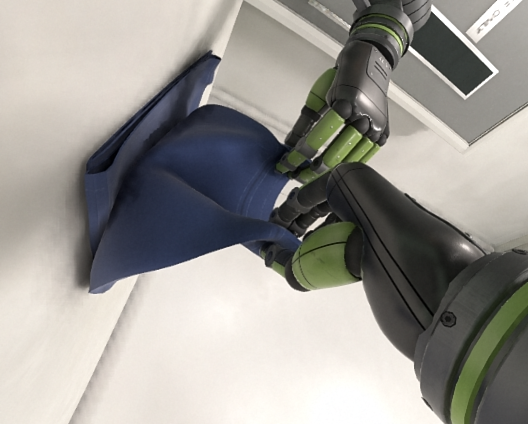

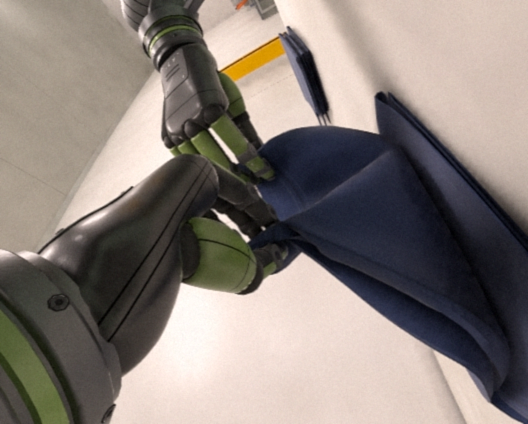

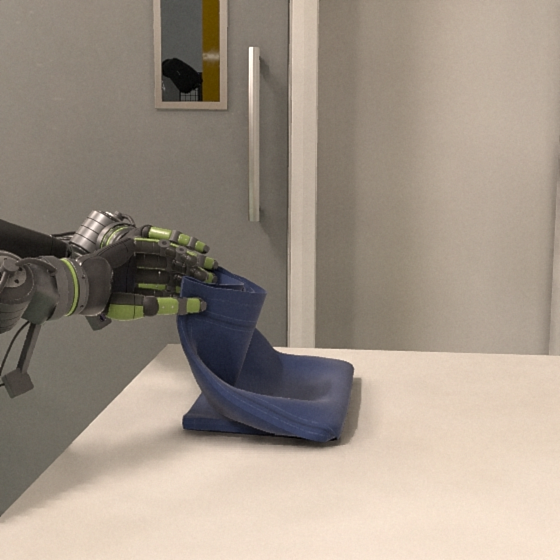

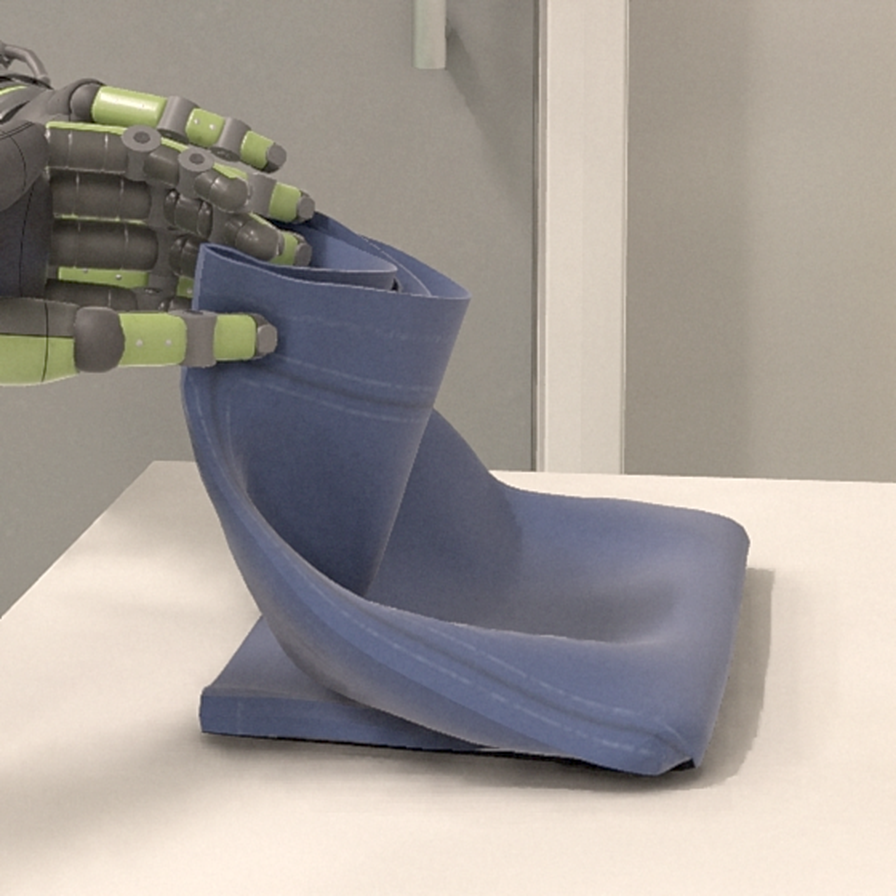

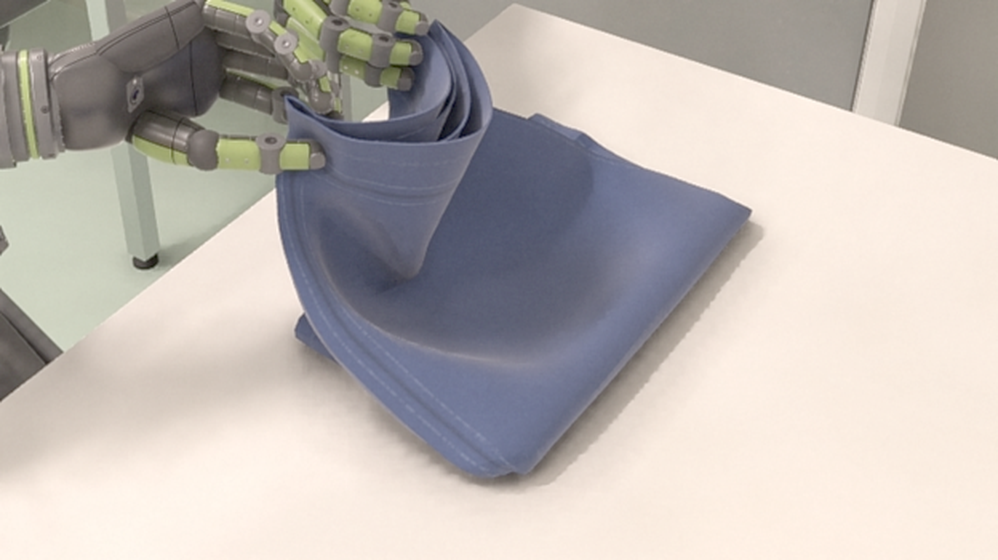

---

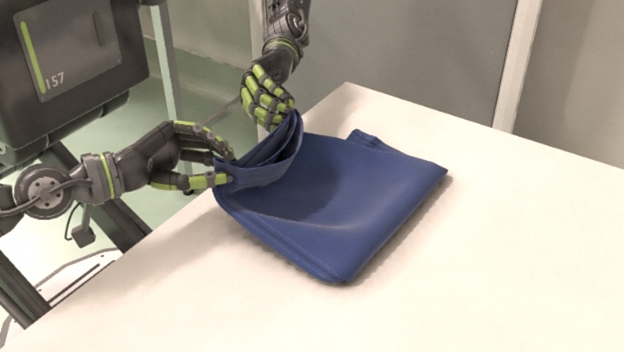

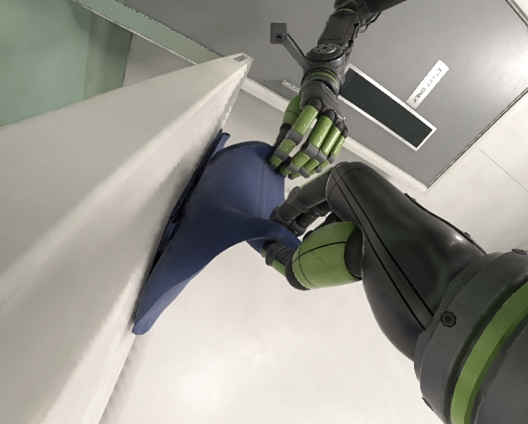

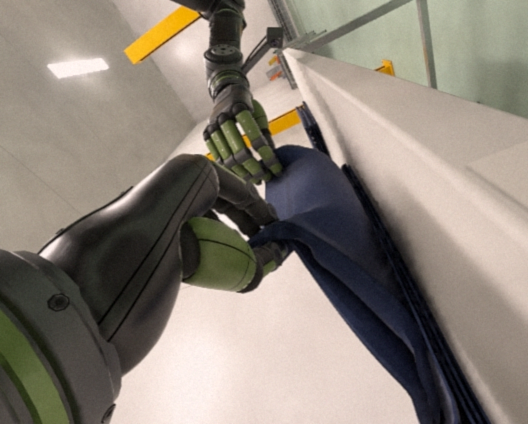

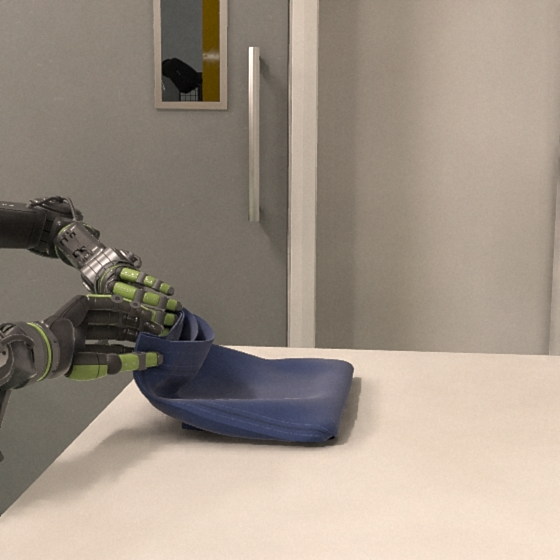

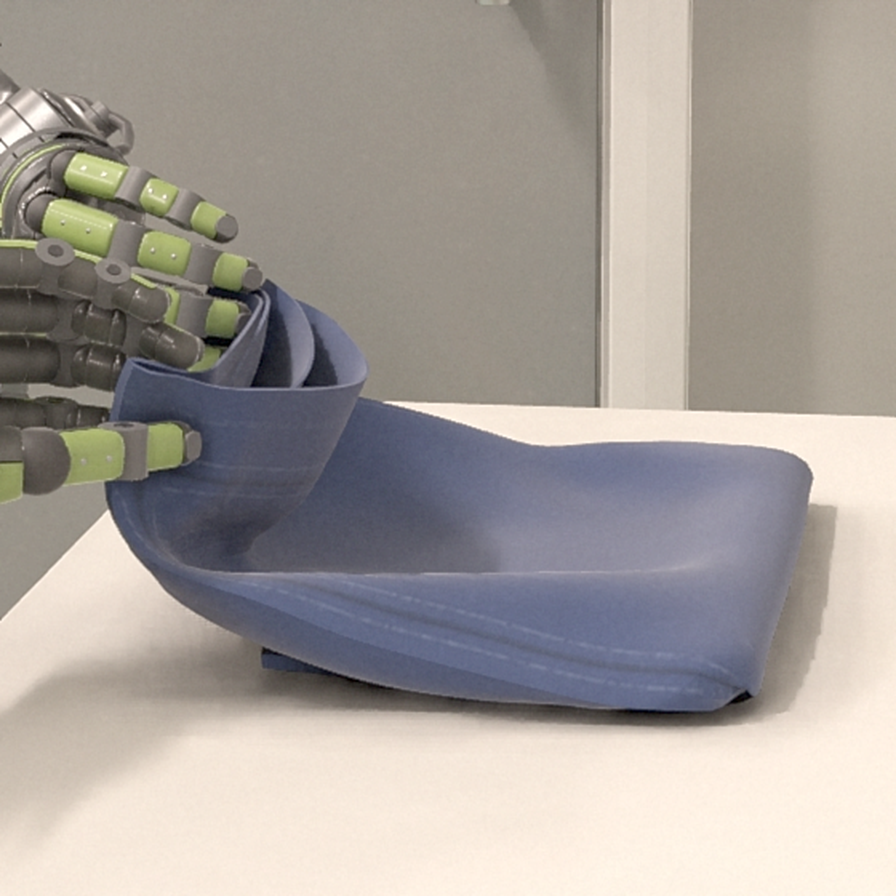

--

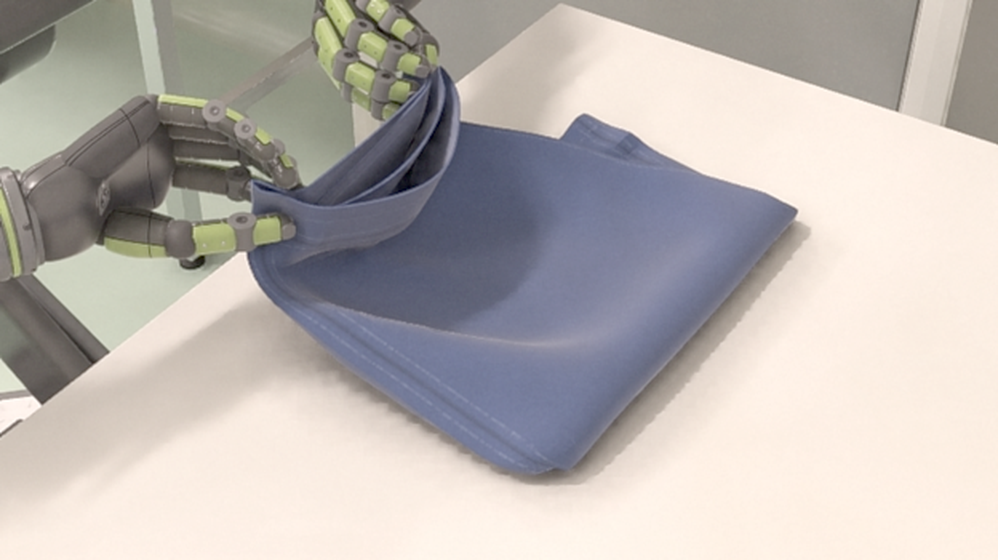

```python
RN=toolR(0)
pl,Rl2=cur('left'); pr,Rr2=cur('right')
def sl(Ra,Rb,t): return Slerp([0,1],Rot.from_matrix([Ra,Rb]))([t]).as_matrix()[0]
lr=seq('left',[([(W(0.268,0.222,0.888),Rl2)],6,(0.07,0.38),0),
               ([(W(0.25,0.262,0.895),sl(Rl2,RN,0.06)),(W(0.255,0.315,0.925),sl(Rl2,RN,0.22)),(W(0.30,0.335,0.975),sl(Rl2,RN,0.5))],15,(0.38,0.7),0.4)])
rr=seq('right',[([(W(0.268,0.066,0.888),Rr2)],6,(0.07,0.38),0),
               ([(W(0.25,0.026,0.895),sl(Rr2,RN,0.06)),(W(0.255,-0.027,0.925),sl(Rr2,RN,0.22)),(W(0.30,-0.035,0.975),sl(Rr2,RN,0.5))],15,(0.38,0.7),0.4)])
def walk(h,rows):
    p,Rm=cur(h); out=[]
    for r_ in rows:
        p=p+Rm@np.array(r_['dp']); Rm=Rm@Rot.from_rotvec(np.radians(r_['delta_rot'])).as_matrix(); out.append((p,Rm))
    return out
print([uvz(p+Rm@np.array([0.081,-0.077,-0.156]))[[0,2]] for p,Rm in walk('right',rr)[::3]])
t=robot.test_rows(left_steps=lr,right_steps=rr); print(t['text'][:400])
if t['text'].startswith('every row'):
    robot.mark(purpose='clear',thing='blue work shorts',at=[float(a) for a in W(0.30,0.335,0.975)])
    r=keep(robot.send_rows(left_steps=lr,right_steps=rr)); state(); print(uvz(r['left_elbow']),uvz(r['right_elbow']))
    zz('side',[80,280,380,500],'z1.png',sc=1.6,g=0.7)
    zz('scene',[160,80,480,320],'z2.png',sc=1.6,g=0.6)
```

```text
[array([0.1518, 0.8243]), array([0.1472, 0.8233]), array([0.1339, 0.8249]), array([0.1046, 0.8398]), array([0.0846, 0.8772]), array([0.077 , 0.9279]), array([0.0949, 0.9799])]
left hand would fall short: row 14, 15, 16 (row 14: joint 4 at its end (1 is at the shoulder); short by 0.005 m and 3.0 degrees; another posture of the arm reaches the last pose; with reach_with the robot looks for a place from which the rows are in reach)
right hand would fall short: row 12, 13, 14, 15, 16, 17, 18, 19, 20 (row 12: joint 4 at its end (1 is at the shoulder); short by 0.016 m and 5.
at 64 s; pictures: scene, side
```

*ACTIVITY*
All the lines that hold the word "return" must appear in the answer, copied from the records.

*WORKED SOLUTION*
def sl(Ra,Rb,t): return Slerp([0,1],Rot.from_matrix([Ra,Rb]))([t]).as_matrix()[0]
    return out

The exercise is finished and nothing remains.